スコールの指示を聞いた教師達は千冬に警戒しつつラウラを罰則用の牢屋へと連れて行った。残ったスコールと睨むような目線の千冬はその場でジッと動こうとしなかった。
「織斑先生、貴女にも学園長からの伝達事項があるからよく聞きなさい」
「なんだ?」
千冬は睨む視線をスコールへと向けたままその伝達事項の内容を聞く。
「今回のボーデヴィッヒさんの一方的な攻撃でオルコットさんが多大な被害を受けたにも関わらず、貴女は管制室に居たのにそれを止めなかったことで、学園長は貴女に任されている全ての主任権を全て凍結との事よ。以降の主任権は私が引き継ぐことになったから」
そう言いスコールはその場から去ろうとする。
「待て! 全ての主任権を凍結だと、そんなのが認められるか!」
「貴女が認めなくても、これは学園長がお決めになったこと。貴女に拒否権は無いわ」
「私はブリュンヒルデだ!」
スコールは千冬のブリュンヒルデと言う発言を聞いて呆れた様にため息を吐く。
「ブリュンヒルデは只の称号であって、何の権力も無いわ」
そう言いスコールは今度こそその場から去って行った。千冬は苛立ちから壁を思いっきり殴りつけた。
その頃アリーナから戻ったネイサンはと言うと、部屋で草臥れ儲けした。とぼやきながら部屋で寛いでいた。
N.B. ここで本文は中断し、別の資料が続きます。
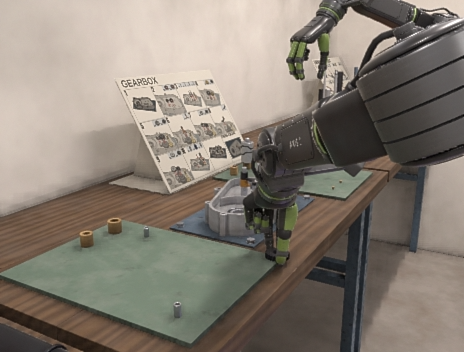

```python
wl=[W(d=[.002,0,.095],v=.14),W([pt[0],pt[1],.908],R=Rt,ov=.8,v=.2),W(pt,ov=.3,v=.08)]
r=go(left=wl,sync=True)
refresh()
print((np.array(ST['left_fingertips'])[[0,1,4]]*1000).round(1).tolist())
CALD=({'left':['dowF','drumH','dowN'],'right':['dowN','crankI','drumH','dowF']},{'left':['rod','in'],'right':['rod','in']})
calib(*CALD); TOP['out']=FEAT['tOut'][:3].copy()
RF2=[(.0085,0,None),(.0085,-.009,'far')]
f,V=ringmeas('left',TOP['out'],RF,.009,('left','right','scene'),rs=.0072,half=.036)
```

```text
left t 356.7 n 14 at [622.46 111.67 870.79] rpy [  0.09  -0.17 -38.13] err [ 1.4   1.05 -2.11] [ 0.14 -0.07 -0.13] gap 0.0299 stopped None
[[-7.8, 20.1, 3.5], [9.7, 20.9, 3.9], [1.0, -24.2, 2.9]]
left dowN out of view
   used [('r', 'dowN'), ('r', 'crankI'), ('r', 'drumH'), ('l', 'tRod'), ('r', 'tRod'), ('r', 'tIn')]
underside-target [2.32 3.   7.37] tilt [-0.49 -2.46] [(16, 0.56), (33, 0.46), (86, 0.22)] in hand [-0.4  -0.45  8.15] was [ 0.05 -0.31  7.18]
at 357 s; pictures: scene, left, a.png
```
すると部屋の扉がノックされ誰だと思い声を掛ける。
「どちら様ですか?」
『あの、1組の相川清香って言うんだけどちょっといいかな?』
ネイサンは声の掛け方、声量などから相手がどういった人物か観察し、女尊男卑の生徒じゃないと判断し、扉を開ける。
「僕に何か用ですか?」
「えっと、私のクラスのデュノア君がマクトビア君に話があるから呼んできて欲しいってさっき連絡を貰ったの」
「? 本人が直接来れないのですか?」
「なんか、今手が離せないって言ってたの」
ネイサンは怪訝そうな顔を受けながらも、チラッと部屋を見た後目線を相川の方へと向ける。
「分かりました。それで今どこに?」
「うん、ピットに居るって言ってたよ。それじゃあ私はこれで」
手を振りながら相川は去って行き、ネイサンは部屋に鍵を掛けてピットへと向かった。
ネイサンが部屋を後にして数分、脱衣所の扉が急に開かれシャルロットが出てきた。
「……ごめんね、マクトビア君。でも僕が自由になれるにはこれしかないんだ」
そう言いつつシャルロットは机に置かれているISの待機形態と思われる物にコネクターを挿しデータをコピーする。そしてデータの抽出が完了したと画面に表示され、シャルロットは安堵した表情を浮かべる。
「よし、これで僕は自由に―――」
「なれる訳ないだろ」
突然今此処にいないはずの人間の声が聞こえ、シャルロットはその方向へと顔を向けると、其処にはシャルロットに拳銃を構えているネイサンが立っていた。
「ど、どうして……」
「初めからお前がこの部屋に侵入していたことは気付いていたよ。で、スパイ行為の証拠を掴む為に本物に似せたISの待機形態を置いておいたわけさ」
そう言われ、シャルロットはさっき抽出したデータは全て偽物だと気付かされ、逃げないとと思ったがその前にネイサンの方が早かった。持っていた拳銃でシャルロットの眉間を的確に射貫いたのだ。眉間に強い衝撃を受けそのまま後ろに倒れ込んだシャルロットは衝撃から意識を失ってしまった。